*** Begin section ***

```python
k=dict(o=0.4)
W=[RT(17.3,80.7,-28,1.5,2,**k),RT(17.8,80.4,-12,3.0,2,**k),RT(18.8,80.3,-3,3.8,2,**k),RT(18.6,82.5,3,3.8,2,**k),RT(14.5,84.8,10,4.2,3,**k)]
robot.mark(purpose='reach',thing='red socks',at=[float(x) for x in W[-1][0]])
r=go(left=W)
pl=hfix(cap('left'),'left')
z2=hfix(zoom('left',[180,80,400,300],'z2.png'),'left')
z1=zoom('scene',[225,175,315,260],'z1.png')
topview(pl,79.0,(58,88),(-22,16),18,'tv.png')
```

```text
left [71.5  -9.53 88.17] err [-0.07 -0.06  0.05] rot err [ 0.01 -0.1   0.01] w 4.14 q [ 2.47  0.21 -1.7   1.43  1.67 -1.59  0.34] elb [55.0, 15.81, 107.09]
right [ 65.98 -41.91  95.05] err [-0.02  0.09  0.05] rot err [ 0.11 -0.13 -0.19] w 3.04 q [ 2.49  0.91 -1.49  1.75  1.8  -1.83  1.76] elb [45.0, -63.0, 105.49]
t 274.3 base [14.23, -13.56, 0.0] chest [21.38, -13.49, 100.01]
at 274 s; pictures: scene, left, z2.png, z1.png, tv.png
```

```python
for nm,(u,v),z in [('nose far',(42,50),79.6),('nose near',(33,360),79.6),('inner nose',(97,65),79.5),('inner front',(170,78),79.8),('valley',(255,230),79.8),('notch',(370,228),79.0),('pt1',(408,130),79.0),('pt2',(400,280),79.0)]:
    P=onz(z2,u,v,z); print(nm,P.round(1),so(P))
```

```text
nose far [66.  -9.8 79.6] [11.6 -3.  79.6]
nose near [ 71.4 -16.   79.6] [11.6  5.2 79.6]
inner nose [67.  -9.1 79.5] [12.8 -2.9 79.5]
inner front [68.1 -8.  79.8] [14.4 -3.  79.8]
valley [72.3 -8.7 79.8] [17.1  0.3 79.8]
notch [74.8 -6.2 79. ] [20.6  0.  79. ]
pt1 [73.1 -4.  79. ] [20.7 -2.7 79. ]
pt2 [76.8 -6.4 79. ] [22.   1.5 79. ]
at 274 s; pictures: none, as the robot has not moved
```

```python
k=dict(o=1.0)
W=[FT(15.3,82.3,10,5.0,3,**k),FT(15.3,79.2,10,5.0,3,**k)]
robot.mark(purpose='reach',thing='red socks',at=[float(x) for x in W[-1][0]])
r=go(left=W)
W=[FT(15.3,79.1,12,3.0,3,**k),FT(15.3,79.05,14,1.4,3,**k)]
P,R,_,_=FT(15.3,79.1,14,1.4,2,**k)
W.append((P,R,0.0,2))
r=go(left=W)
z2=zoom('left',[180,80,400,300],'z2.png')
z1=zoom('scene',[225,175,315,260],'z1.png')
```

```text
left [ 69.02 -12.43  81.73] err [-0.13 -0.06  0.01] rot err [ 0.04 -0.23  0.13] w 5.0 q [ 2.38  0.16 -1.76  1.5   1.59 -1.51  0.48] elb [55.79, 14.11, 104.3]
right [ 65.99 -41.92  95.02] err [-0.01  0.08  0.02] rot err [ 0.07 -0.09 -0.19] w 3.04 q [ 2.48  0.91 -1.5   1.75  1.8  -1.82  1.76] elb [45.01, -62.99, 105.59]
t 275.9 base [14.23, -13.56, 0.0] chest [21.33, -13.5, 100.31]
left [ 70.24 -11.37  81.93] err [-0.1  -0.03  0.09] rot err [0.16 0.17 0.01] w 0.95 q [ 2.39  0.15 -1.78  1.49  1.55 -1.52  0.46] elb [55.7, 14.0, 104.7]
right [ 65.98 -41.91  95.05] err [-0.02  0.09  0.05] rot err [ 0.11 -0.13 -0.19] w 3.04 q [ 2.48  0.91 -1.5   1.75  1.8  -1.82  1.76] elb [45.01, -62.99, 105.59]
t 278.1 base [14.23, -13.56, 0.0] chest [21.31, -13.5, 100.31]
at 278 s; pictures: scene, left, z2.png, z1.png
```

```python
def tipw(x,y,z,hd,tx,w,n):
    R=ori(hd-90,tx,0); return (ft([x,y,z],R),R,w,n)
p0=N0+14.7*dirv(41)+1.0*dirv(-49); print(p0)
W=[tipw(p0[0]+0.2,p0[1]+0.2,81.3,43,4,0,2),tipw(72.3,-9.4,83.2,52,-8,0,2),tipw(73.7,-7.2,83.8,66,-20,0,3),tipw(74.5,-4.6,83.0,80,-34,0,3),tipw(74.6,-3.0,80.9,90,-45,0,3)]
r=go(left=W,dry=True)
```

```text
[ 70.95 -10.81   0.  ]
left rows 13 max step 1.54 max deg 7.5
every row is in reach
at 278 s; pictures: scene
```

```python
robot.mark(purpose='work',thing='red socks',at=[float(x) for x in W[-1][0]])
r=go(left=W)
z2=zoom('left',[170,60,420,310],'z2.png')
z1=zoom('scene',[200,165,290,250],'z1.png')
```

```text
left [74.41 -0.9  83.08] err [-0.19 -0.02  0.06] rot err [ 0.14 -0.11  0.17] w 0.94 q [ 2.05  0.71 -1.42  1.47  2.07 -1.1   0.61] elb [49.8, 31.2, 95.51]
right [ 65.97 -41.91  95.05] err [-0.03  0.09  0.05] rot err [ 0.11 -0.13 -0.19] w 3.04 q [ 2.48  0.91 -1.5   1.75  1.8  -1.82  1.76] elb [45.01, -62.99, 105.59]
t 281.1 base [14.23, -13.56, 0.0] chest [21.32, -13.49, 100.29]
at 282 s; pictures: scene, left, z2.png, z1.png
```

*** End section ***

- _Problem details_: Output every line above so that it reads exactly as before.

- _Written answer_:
```python
k=dict(o=0.4)
W=[RT(17.3,80.7,-28,1.5,2,**k),RT(17.8,80.4,-12,3.0,2,**k),RT(18.8,80.3,-3,3.8,2,**k),RT(18.6,82.5,3,3.8,2,**k),RT(14.5,84.8,10,4.2,3,**k)]
robot.mark(purpose='reach',thing='red socks',at=[float(x) for x in W[-1][0]])
r=go(left=W)
pl=hfix(cap('left'),'left')
z2=hfix(zoom('left',[180,80,400,300],'z2.png'),'left')
z1=zoom('scene',[225,175,315,260],'z1.png')
topview(pl,79.0,(58,88),(-22,16),18,'tv.png')
```

```text
left [71.5  -9.53 88.17] err [-0.07 -0.06  0.05] rot err [ 0.01 -0.1   0.01] w 4.14 q [ 2.47  0.21 -1.7   1.43  1.67 -1.59  0.34] elb [55.0, 15.81, 107.09]
right [ 65.98 -41.91  95.05] err [-0.02  0.09  0.05] rot err [ 0.11 -0.13 -0.19] w 3.04 q [ 2.49  0.91 -1.49  1.75  1.8  -1.83  1.76] elb [45.0, -63.0, 105.49]
t 274.3 base [14.23, -13.56, 0.0] chest [21.38, -13.49, 100.01]
at 274 s; pictures: scene, left, z2.png, z1.png, tv.png
```

```python
for nm,(u,v),z in [('nose far',(42,50),79.6),('nose near',(33,360),79.6),('inner nose',(97,65),79.5),('inner front',(170,78),79.8),('valley',(255,230),79.8),('notch',(370,228),79.0),('pt1',(408,130),79.0),('pt2',(400,280),79.0)]:
    P=onz(z2,u,v,z); print(nm,P.round(1),so(P))
```

```text
nose far [66.  -9.8 79.6] [11.6 -3.  79.6]
nose near [ 71.4 -16.   79.6] [11.6  5.2 79.6]
inner nose [67.  -9.1 79.5] [12.8 -2.9 79.5]
inner front [68.1 -8.  79.8] [14.4 -3.  79.8]
valley [72.3 -8.7 79.8] [17.1  0.3 79.8]
notch [74.8 -6.2 79. ] [20.6  0.  79. ]
pt1 [73.1 -4.  79. ] [20.7 -2.7 79. ]
pt2 [76.8 -6.4 79. ] [22.   1.5 79. ]
at 274 s; pictures: none, as the robot has not moved
```

```python
k=dict(o=1.0)
W=[FT(15.3,82.3,10,5.0,3,**k),FT(15.3,79.2,10,5.0,3,**k)]
robot.mark(purpose='reach',thing='red socks',at=[float(x) for x in W[-1][0]])
r=go(left=W)
W=[FT(15.3,79.1,12,3.0,3,**k),FT(15.3,79.05,14,1.4,3,**k)]
P,R,_,_=FT(15.3,79.1,14,1.4,2,**k)
W.append((P,R,0.0,2))
r=go(left=W)
z2=zoom('left',[180,80,400,300],'z2.png')
z1=zoom('scene',[225,175,315,260],'z1.png')
```

```text
left [ 69.02 -12.43  81.73] err [-0.13 -0.06  0.01] rot err [ 0.04 -0.23  0.13] w 5.0 q [ 2.38  0.16 -1.76  1.5   1.59 -1.51  0.48] elb [55.79, 14.11, 104.3]
right [ 65.99 -41.92  95.02] err [-0.01  0.08  0.02] rot err [ 0.07 -0.09 -0.19] w 3.04 q [ 2.48  0.91 -1.5   1.75  1.8  -1.82  1.76] elb [45.01, -62.99, 105.59]
t 275.9 base [14.23, -13.56, 0.0] chest [21.33, -13.5, 100.31]
left [ 70.24 -11.37  81.93] err [-0.1  -0.03  0.09] rot err [0.16 0.17 0.01] w 0.95 q [ 2.39  0.15 -1.78  1.49  1.55 -1.52  0.46] elb [55.7, 14.0, 104.7]
right [ 65.98 -41.91  95.05] err [-0.02  0.09  0.05] rot err [ 0.11 -0.13 -0.19] w 3.04 q [ 2.48  0.91 -1.5   1.75  1.8  -1.82  1.76] elb [45.01, -62.99, 105.59]
t 278.1 base [14.23, -13.56, 0.0] chest [21.31, -13.5, 100.31]
at 278 s; pictures: scene, left, z2.png, z1.png
```

```python
def tipw(x,y,z,hd,tx,w,n):
    R=ori(hd-90,tx,0); return (ft([x,y,z],R),R,w,n)
p0=N0+14.7*dirv(41)+1.0*dirv(-49); print(p0)
W=[tipw(p0[0]+0.2,p0[1]+0.2,81.3,43,4,0,2),tipw(72.3,-9.4,83.2,52,-8,0,2),tipw(73.7,-7.2,83.8,66,-20,0,3),tipw(74.5,-4.6,83.0,80,-34,0,3),tipw(74.6,-3.0,80.9,90,-45,0,3)]
r=go(left=W,dry=True)
```

```text
[ 70.95 -10.81   0.  ]
left rows 13 max step 1.54 max deg 7.5
every row is in reach
at 278 s; pictures: scene
```

```python
robot.mark(purpose='work',thing='red socks',at=[float(x) for x in W[-1][0]])
r=go(left=W)
z2=zoom('left',[170,60,420,310],'z2.png')
z1=zoom('scene',[200,165,290,250],'z1.png')
```

```text
left [74.41 -0.9  83.08] err [-0.19 -0.02  0.06] rot err [ 0.14 -0.11  0.17] w 0.94 q [ 2.05  0.71 -1.42  1.47  2.07 -1.1   0.61] elb [49.8, 31.2, 95.51]
right [ 65.97 -41.91  95.05] err [-0.03  0.09  0.05] rot err [ 0.11 -0.13 -0.19] w 3.04 q [ 2.48  0.91 -1.5   1.75  1.8  -1.82  1.76] elb [45.01, -62.99, 105.59]
t 281.1 base [14.23, -13.56, 0.0] chest [21.32, -13.49, 100.29]
at 282 s; pictures: scene, left, z2.png, z1.png
```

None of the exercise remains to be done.